Picking on Abigail Adams first, Mayo suggests that even though she's not the "submissive hausfrau" that the "lazy reader" would probably consider her to be, that's probably the only reason Council member Brent McGuire decided to choose her. Evidently playing the part of the "lazy reader" himself, Mayo ignores McGuire's explanation of why he chose Adams 300 years after her death, or even his praise of her strengths. What Mayo seems to focus on instead is the seeming contradiction that any strong female could "recognize the protective impulse in a man, [and] also invoke the name of God," as McGuire praises Adams for doing. What real women need men or God, anyway?
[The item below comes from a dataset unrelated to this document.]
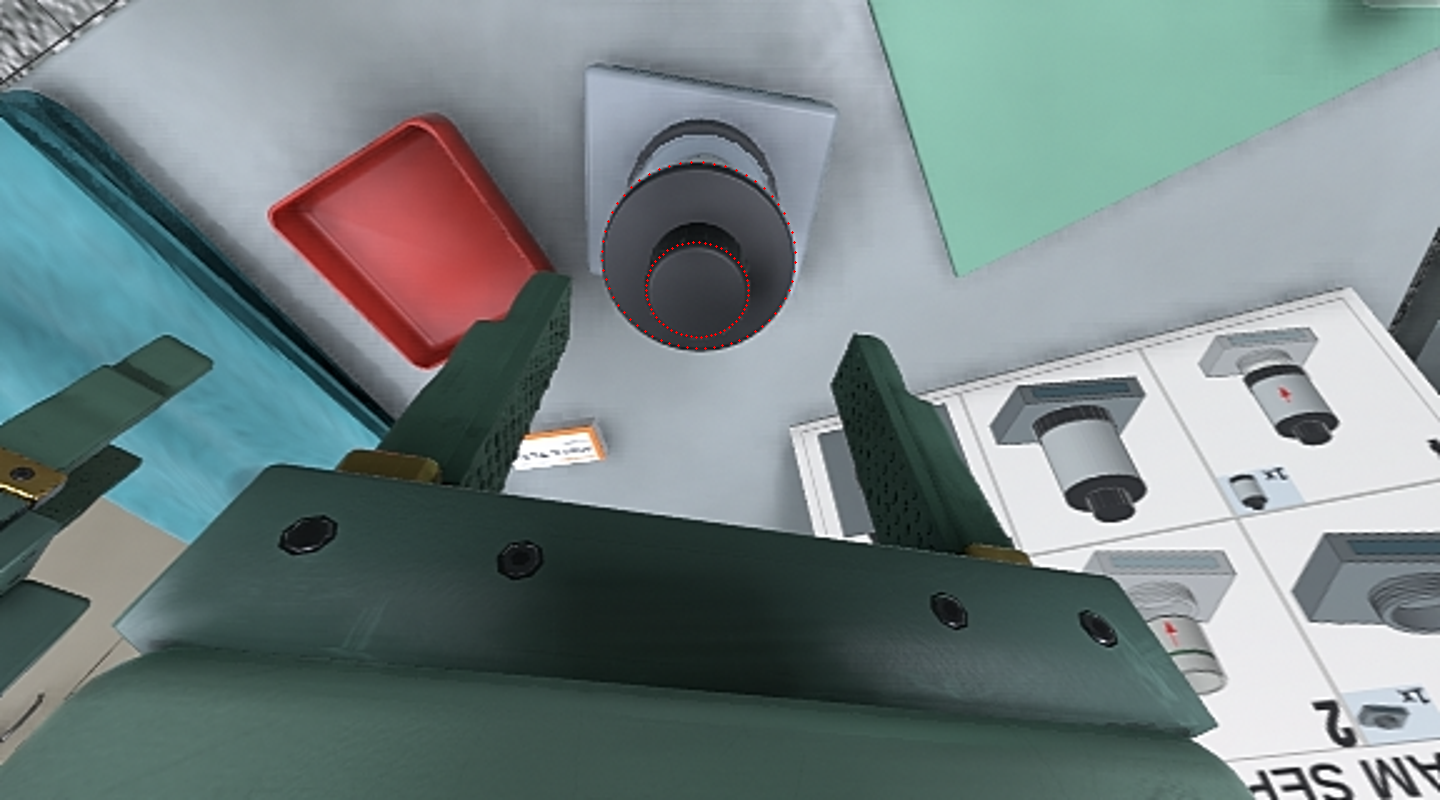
Next up for Mayo's questionable scrutiny is Mother Teresa. Now, if you missed Mayo's article, his critique of Mother Teresa is reason enough to go hunt this one down at 14 Plympton, because surely Mayo's is the first to find fault with a "future saint." Calling her "Miss Teresa," Mayo derides her selection on the basis of her being "a humble, selfless, obedient woman," saying that we conservatives probably didn't choose her for her true merits--that is, for her devotion to the poor. Never mind that Council member Brian E. Malone noted these characteristics in opposition to the "radical individualism" that feminists support, or that he noted that Mother Teresa's message was one which everyone--male and female--should follow.
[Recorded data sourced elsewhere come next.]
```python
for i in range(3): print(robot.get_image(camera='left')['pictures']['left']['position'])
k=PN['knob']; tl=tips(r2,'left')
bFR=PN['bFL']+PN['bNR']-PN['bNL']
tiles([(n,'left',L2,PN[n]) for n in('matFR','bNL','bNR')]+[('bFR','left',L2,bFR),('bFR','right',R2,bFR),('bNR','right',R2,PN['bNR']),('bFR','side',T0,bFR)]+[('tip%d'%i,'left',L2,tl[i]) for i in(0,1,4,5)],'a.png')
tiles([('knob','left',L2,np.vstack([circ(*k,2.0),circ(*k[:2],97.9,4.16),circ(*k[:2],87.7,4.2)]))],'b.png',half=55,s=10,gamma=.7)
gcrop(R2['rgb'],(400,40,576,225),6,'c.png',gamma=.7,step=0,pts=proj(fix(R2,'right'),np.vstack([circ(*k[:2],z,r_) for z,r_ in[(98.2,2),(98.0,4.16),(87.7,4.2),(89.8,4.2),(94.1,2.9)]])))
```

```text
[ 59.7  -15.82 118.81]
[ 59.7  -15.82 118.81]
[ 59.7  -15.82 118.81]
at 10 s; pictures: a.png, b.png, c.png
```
Maggie Gallagher, a conservative columnist for New York Newsday and National Review, is the next subject of Mayo's derision. Since Gallagher holds something of the positions of power that feminists subscribe for women, Mayo doesn't have much to say here--so he makes something up. Quoting from my summary of Gallagher, Mayo writes, "Maggie Gallagher, a conservative columnist, believes that `women need the support of men...and it is only within the commitment of marriage that this support is guaranteed.'" Unfortunately, the sentence actually read, "Because of their desires, women need the support of men (as men need the support of women, though for different reasons), and it is only within the commitment of marriage that this support is guaranteed." Mayo's convenient ellipsis directly alters the meaning of the sentence I should know; I wrote the sentence Mayo mistakenly attributes to Gallagher.

Mayo's main objection to Council member Tom E. Woods' selection--the United Daughters of the Confederacy--was much loftier. Dredging up the whole Confederate flag ordeal, Mayo suggests that these ladies exist to offend the likes of Senator Carol Moseley-Braun, rather than to preserve Southern culture. Mayo responds to Woods' description of Moseley-Braun as an "arrogant elite" by suggesting that Peninsula is presumptuous in suggesting that a Black female could actually be an elite. I hope all of those who feel black women are unqualified to be members of the elite are, like Mayo, no longer part of the conservative movement.

With Karen Boyle on the "right," and Michael Mayo on the left, no wonder women are confused about the meaning of womanhood.